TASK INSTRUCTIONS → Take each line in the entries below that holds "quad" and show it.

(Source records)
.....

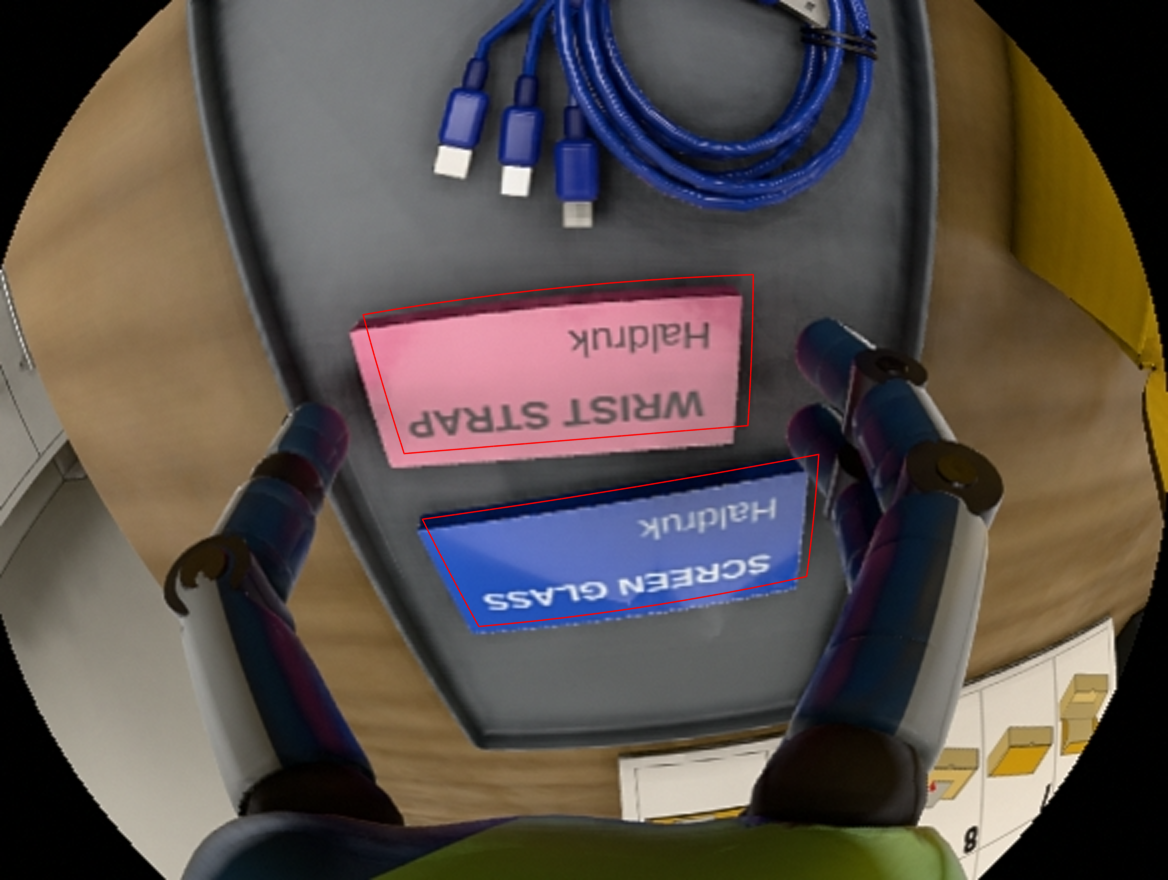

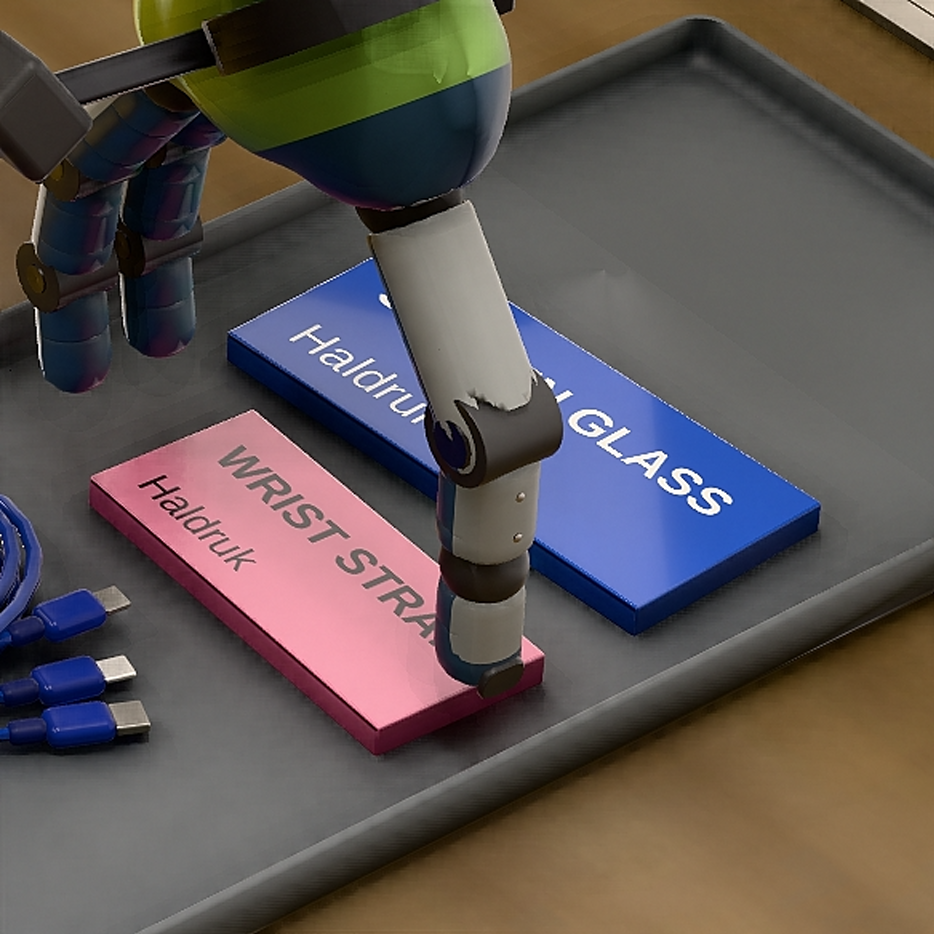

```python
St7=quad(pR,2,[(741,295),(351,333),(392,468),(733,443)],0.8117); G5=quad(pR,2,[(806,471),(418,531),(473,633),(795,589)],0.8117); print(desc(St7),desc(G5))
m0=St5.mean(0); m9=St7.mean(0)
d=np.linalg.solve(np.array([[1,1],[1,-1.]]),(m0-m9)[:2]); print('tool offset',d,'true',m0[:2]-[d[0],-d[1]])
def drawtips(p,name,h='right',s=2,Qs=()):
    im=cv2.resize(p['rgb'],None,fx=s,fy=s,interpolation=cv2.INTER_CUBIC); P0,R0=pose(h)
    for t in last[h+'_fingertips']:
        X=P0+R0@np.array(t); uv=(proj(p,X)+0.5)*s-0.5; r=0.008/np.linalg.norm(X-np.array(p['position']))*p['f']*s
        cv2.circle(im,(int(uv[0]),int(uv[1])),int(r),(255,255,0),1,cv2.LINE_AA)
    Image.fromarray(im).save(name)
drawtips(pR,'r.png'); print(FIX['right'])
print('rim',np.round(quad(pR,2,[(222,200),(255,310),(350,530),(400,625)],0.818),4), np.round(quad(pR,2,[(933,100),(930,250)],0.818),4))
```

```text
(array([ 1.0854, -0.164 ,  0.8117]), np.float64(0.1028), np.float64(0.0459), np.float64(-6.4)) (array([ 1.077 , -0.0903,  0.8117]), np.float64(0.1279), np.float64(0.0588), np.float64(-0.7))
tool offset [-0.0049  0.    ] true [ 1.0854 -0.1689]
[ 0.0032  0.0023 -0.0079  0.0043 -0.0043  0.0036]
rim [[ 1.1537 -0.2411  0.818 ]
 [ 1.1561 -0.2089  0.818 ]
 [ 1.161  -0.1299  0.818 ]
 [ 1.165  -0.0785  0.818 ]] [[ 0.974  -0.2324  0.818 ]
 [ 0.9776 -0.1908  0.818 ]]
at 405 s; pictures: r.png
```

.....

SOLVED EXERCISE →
St7=quad(pR,2,[(741,295),(351,333),(392,468),(733,443)],0.8117); G5=quad(pR,2,[(806,471),(418,531),(473,633),(795,589)],0.8117); print(desc(St7),desc(G5))
print('rim',np.round(quad(pR,2,[(222,200),(255,310),(350,530),(400,625)],0.818),4), np.round(quad(pR,2,[(933,100),(930,250)],0.818),4))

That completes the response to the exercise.